Nope, you're in the normal forum. "Naval Aviator's Forum" is the header for one group of the normal forum threads.
 

Spekkio

He bowls overhand.
When I read "many folks can't be both," I read an undercurrent of "do whatever it takes to get the job done. If in doubt, ride your people, because they can suck it up." I'm not saying @Spekkio meant that, I'm saying that's what I read into it. Maybe I just ran across a couple asshole golden children too many on active duty, and it skews my perception (not that all golden children are assholes). I don't know. But when you ask "what is more important," there's an implied dichotomy of "you have to pick one or the other if you can't do both." And also an implication that "if you have to pick one, pick getting the mission done and be hated for it."
Not at all.

Some people can be hard nosed leaders and revered by their subordinates like General Mattis. These people have a gift of charisma that when they correct someone or come down on them, the person walks away thinking positively of that person. They're the top 1%.

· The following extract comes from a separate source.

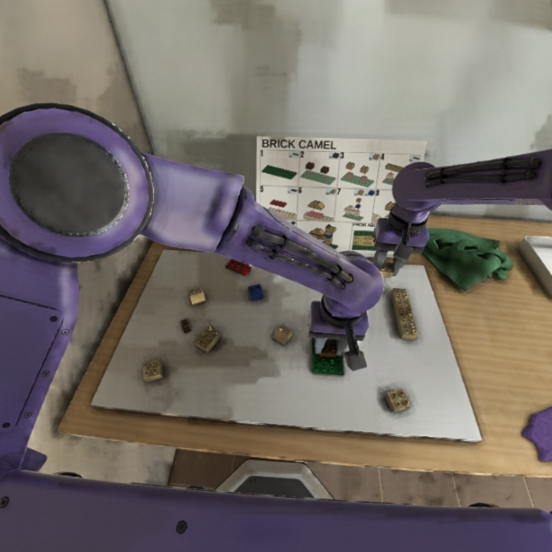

Most are not like that. Most are like a CO I had as a JO that came into a ship that had let its skills and cleanliness decay in a 6 month upkeep. Like, couldn't fight a fire if our lives depended on it. Almost everyone with deployment experience, including officers, transferred.

We worked long days, Saturdays, you name it. Evening trainers, extra field days, etc. We hated him because he was a poor communicator. He was as inspirational as Ben Stein. We thought he was a slave driver and we hated how risk adverse he was compared to his predecessor. In retrospect, we needed the sets and reps, but we didn't know it as first tour sailors and JOs.

We deployed successfully, and just barely lost out on the Battle E.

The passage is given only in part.